REPUBLIKA.CO.ID, Istilah politik uang atau money politic sering didengar ketika mendekati pesta demokrasi, termasuk Pilkada serentak yang akan dilaksanakan pada esok hari, Rabu (27/11/2024).
Politik uang memainkan peran untuk menggaet nurani rakyat menggunakan imbalan materi. Bisa dikatakan bahwa ini merupakan praktik jual beli suara pada proses politik.
Apa Itu Politik Uang?
Pakar hukum tata negara Universitas Muhammadiyah Sidoarjo (Umsida), Dr Rifqi Ridlo Phahlevy SH MH mengatakan bahwa politik uang adalah proses transaksi suara rakyat dalam proses politik elektoral (pemenangan pemilihan umum dan/atau Pemilihan kepala daerah) menggunakan uang sebagai instrumen transaksinya.
Dengan kata lain, ucap Dr Rifqi, sapanya, ini adalah praktik penggunaan kekuatan finansial untuk membeli suara rakyat guna memenangkan proses pertarungan politik.
“Dalam Islam, politik uang identik dengan konsep risywah (suap), yakni penggunaan uang/ harta untuk mendapatkan keuntungan secara tidak layak dari keputusan atau tindakan seseorang,” ucapnya.

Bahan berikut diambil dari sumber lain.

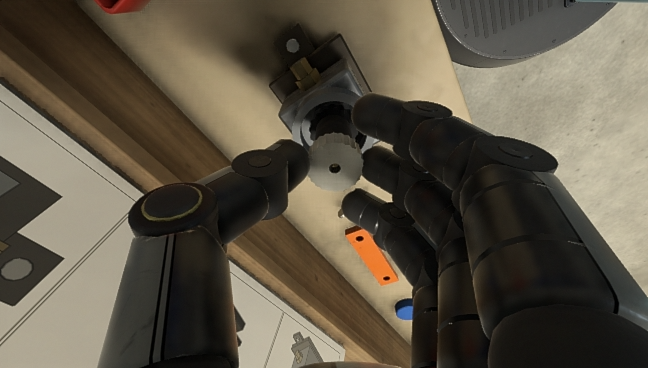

Berpengaruh dalam Penentuan Hasil Pilkada
Baik dari sisi politik kenegaraan maupun dalam Islam, menurut Dr Rifqi, praktik ini adalah suatu kejahatan, bukan sekedar pelanggaran, karena dipandang merendahkan harkat kemanusiaan dan mengancam keberlangsungan suatu peradaban.

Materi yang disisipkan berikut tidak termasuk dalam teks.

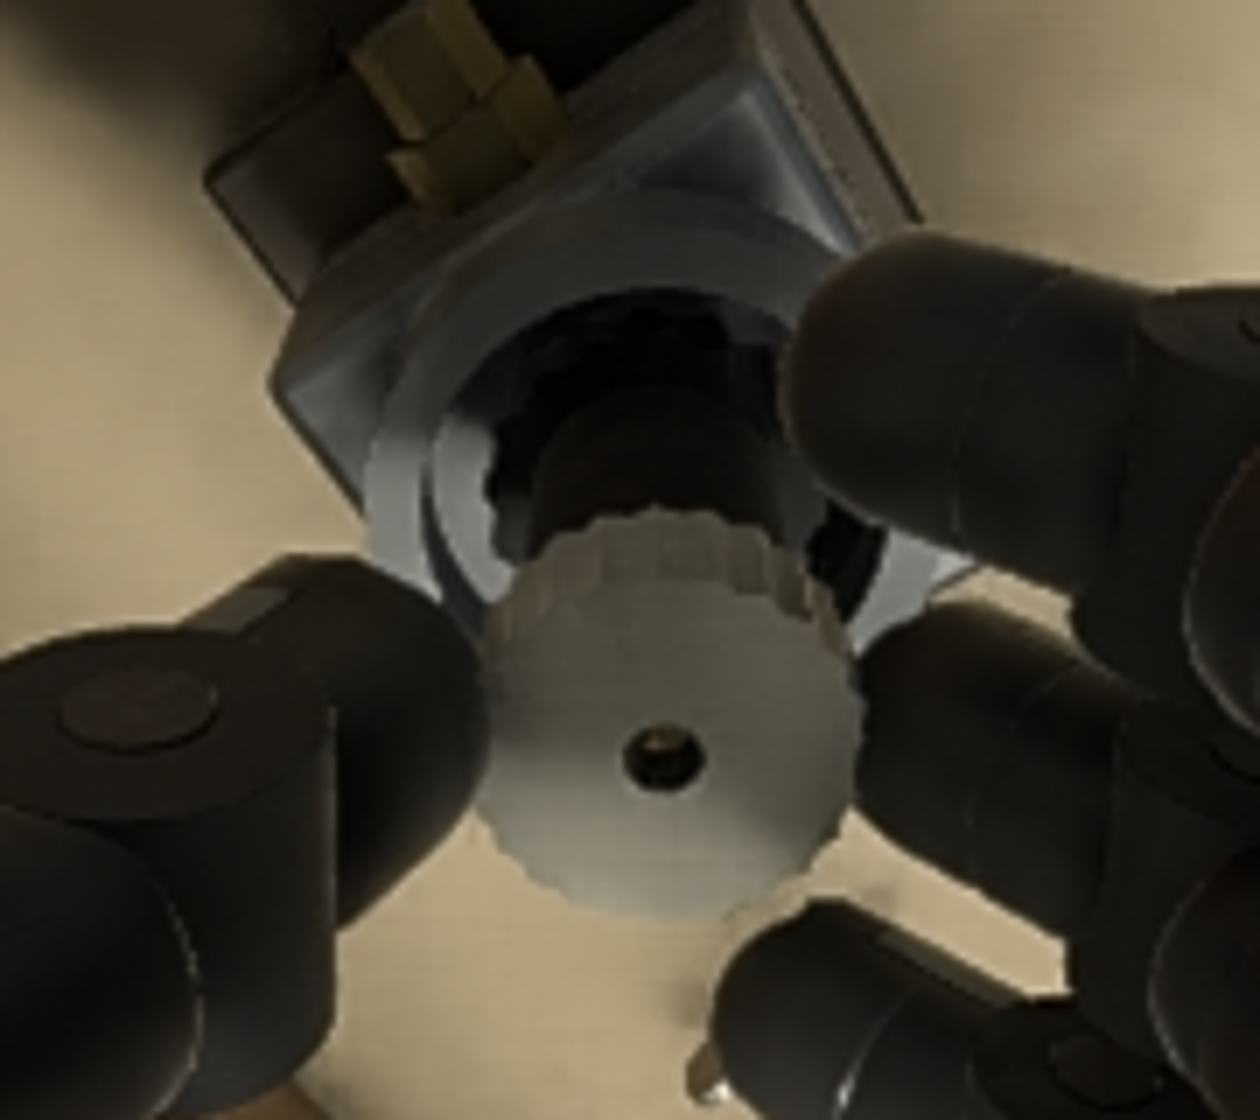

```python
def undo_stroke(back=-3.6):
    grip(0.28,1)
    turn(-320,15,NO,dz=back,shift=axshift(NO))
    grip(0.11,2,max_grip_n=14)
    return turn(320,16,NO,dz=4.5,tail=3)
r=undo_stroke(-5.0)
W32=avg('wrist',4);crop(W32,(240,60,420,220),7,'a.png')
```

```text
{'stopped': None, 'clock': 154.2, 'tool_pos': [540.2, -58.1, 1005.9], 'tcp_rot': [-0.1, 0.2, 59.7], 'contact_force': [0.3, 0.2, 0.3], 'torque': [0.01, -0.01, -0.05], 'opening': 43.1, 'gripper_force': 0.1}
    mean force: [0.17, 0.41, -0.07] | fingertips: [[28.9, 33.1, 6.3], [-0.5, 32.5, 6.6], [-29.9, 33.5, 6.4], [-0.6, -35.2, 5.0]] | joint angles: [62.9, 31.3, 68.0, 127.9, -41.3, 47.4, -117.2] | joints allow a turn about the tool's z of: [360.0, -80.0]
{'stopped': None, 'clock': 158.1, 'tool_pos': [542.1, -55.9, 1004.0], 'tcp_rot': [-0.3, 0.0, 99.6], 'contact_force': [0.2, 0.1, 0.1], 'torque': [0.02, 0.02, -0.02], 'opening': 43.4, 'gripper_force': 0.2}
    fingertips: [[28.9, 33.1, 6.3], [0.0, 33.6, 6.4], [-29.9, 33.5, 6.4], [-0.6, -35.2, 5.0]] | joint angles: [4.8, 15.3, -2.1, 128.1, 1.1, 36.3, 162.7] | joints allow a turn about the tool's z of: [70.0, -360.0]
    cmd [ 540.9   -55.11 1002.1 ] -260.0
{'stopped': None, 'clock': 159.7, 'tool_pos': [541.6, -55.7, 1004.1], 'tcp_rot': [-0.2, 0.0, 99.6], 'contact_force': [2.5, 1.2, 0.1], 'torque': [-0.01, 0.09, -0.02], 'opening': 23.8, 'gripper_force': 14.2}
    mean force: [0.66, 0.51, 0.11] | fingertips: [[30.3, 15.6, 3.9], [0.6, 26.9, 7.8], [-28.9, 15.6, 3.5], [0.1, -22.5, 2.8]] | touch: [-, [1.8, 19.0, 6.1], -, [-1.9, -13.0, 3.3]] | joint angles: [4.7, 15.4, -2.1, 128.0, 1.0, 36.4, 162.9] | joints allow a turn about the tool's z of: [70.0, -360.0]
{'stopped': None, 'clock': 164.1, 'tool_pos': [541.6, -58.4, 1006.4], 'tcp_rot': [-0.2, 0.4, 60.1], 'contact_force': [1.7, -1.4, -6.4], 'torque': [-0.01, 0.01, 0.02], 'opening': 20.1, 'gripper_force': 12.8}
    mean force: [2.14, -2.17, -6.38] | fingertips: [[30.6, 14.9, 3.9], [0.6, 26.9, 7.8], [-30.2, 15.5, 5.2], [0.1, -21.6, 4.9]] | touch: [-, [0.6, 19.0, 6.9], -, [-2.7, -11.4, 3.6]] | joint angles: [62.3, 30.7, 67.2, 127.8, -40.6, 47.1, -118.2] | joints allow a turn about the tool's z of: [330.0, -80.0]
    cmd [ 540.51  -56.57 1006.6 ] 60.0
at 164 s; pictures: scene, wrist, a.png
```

Dr Rifqi mengatakan bahwa dalam konteks politik elektoral, politik uang akan sangat mempengaruhi hasil dari Pilkada. Terlebih akhir-akhir ini, kualitas demokrasi di Indonesia mengalami pemerosotan.

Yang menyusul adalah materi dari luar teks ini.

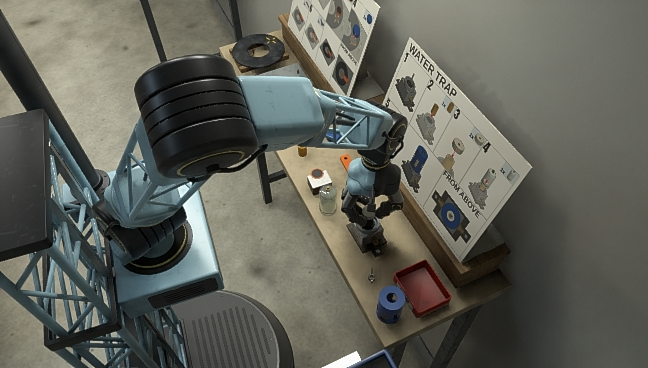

Kebanyakan masyarakat masih melihat uang sebagai bentuk pertukaran yang sepadan untuk proses memilih mereka.
“Masih segar diingatan kita tentang polemik Bansos (bantuan sosial) yang dipandang sebagai kunci kemenangan Paslon 02 dalam kontestasi Pilpres 2024," ujar dosen Hukum Umsida itu.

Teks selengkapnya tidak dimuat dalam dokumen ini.